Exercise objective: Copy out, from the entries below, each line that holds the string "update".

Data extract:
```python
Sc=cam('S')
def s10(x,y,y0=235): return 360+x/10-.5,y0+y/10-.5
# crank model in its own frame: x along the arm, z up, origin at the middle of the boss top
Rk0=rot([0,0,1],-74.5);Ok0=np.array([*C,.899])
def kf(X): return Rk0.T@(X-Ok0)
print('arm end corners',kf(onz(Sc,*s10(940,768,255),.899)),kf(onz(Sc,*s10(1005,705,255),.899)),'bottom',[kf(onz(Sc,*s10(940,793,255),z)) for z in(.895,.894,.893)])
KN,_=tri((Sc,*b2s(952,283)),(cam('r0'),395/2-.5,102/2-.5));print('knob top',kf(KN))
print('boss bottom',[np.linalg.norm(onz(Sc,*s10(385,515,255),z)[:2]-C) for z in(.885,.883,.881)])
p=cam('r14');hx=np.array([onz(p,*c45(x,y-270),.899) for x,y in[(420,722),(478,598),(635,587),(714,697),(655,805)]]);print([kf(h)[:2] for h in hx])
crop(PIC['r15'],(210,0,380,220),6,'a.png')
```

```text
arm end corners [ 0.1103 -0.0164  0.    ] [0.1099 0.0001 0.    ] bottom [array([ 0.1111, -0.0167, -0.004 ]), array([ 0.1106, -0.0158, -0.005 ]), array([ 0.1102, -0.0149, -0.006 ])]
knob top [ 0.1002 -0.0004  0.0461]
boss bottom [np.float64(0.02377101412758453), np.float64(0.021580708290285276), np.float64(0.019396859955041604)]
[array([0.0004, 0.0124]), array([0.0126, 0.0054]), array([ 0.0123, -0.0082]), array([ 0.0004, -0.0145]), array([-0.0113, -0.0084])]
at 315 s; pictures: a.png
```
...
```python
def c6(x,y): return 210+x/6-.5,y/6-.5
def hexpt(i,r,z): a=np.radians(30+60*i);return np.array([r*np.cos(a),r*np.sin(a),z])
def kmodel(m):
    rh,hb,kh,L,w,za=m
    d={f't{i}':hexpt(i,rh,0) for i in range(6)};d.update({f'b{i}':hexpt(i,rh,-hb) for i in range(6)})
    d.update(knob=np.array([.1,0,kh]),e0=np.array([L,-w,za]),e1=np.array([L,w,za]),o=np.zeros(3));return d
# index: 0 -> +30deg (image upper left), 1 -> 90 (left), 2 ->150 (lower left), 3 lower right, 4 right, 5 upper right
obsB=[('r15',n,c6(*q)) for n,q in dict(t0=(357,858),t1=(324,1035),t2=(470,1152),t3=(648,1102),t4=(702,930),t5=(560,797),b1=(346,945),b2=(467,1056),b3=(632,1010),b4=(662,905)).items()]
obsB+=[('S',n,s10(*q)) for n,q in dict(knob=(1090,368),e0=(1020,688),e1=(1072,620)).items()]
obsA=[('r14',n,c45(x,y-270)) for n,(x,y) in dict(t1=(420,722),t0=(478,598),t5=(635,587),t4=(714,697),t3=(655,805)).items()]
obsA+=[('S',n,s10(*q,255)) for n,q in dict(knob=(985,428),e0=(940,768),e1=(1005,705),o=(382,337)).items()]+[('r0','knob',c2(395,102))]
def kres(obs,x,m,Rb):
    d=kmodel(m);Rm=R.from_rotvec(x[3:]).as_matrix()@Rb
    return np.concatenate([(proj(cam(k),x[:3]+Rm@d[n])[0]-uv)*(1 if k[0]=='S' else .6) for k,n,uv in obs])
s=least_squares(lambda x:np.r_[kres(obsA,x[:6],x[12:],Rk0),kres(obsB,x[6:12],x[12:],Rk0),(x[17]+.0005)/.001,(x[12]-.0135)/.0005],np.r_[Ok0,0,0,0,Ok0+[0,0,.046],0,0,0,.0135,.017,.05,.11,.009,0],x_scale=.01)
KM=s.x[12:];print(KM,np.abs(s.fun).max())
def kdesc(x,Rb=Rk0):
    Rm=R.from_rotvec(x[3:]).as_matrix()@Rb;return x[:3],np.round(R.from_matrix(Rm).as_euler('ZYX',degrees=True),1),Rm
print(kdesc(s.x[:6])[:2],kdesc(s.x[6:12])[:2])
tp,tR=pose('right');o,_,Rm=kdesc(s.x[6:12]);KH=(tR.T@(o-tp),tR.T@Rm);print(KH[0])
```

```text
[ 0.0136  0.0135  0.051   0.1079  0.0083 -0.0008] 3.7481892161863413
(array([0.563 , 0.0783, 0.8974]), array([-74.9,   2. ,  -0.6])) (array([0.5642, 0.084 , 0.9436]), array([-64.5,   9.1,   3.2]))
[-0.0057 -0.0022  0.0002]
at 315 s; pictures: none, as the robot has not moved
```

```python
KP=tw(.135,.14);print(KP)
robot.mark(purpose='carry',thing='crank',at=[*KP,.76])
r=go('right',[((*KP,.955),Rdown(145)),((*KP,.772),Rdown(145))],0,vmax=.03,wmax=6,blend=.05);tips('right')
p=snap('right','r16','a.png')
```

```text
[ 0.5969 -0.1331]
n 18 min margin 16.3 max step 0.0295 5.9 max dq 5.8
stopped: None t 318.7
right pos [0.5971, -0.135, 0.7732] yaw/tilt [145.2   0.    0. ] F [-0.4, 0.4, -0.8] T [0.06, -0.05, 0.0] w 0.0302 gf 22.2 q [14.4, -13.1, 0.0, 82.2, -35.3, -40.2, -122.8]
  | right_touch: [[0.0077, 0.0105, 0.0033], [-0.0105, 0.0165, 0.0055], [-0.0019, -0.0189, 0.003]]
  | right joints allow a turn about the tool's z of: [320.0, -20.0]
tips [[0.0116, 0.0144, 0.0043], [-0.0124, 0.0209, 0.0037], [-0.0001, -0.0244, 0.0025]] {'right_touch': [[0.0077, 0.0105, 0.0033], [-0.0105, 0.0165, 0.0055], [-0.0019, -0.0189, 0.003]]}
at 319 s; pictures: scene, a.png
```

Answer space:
    d={f't{i}':hexpt(i,rh,0) for i in range(6)};d.update({f'b{i}':hexpt(i,rh,-hb) for i in range(6)})
    d.update(knob=np.array([.1,0,kh]),e0=np.array([L,-w,za]),e1=np.array([L,w,za]),o=np.zeros(3));return d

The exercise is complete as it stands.